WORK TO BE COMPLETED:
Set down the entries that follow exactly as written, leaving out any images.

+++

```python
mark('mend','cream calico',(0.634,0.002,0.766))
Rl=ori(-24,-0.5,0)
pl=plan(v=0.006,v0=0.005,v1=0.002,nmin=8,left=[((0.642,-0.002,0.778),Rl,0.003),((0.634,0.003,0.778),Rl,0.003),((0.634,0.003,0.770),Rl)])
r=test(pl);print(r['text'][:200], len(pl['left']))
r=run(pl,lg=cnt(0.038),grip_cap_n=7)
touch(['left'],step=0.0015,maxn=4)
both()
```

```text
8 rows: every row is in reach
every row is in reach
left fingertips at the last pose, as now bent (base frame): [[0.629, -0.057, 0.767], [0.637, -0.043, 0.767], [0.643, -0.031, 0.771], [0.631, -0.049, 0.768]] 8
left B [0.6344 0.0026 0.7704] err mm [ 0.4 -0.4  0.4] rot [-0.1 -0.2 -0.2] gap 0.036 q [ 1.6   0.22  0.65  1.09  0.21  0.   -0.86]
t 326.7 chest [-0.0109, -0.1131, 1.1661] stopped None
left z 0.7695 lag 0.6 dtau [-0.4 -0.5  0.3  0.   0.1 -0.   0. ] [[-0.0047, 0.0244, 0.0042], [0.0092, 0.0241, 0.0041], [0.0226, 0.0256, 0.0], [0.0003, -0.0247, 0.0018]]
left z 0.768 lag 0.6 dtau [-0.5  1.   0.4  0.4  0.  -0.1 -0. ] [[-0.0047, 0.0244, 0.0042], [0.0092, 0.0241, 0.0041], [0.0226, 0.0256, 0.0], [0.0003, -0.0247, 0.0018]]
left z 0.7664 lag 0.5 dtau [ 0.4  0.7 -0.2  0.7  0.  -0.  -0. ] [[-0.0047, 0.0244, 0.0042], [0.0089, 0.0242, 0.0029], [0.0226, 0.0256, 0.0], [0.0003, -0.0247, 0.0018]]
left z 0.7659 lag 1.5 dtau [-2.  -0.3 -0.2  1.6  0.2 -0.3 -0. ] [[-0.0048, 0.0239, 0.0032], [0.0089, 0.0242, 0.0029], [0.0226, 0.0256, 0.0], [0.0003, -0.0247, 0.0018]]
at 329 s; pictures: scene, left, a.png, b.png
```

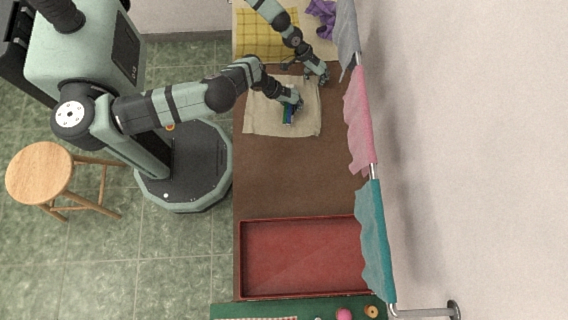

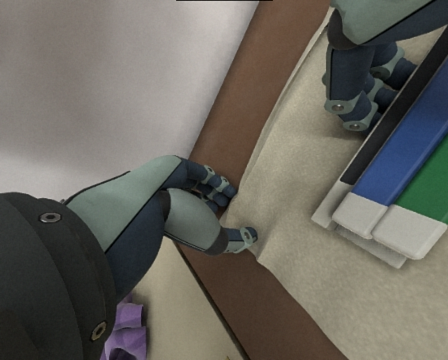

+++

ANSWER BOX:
```python
mark('mend','cream calico',(0.634,0.002,0.766))
Rl=ori(-24,-0.5,0)
pl=plan(v=0.006,v0=0.005,v1=0.002,nmin=8,left=[((0.642,-0.002,0.778),Rl,0.003),((0.634,0.003,0.778),Rl,0.003),((0.634,0.003,0.770),Rl)])
r=test(pl);print(r['text'][:200], len(pl['left']))
r=run(pl,lg=cnt(0.038),grip_cap_n=7)
touch(['left'],step=0.0015,maxn=4)
both()
```

```text
8 rows: every row is in reach
every row is in reach
left fingertips at the last pose, as now bent (base frame): [[0.629, -0.057, 0.767], [0.637, -0.043, 0.767], [0.643, -0.031, 0.771], [0.631, -0.049, 0.768]] 8
left B [0.6344 0.0026 0.7704] err mm [ 0.4 -0.4  0.4] rot [-0.1 -0.2 -0.2] gap 0.036 q [ 1.6   0.22  0.65  1.09  0.21  0.   -0.86]
t 326.7 chest [-0.0109, -0.1131, 1.1661] stopped None
left z 0.7695 lag 0.6 dtau [-0.4 -0.5  0.3  0.   0.1 -0.   0. ] [[-0.0047, 0.0244, 0.0042], [0.0092, 0.0241, 0.0041], [0.0226, 0.0256, 0.0], [0.0003, -0.0247, 0.0018]]
left z 0.768 lag 0.6 dtau [-0.5  1.   0.4  0.4  0.  -0.1 -0. ] [[-0.0047, 0.0244, 0.0042], [0.0092, 0.0241, 0.0041], [0.0226, 0.0256, 0.0], [0.0003, -0.0247, 0.0018]]
left z 0.7664 lag 0.5 dtau [ 0.4  0.7 -0.2  0.7  0.  -0.  -0. ] [[-0.0047, 0.0244, 0.0042], [0.0089, 0.0242, 0.0029], [0.0226, 0.0256, 0.0], [0.0003, -0.0247, 0.0018]]
left z 0.7659 lag 1.5 dtau [-2.  -0.3 -0.2  1.6  0.2 -0.3 -0. ] [[-0.0048, 0.0239, 0.0032], [0.0089, 0.0242, 0.0029], [0.0226, 0.0256, 0.0], [0.0003, -0.0247, 0.0018]]
at 329 s; pictures: scene, left, a.png, b.png
```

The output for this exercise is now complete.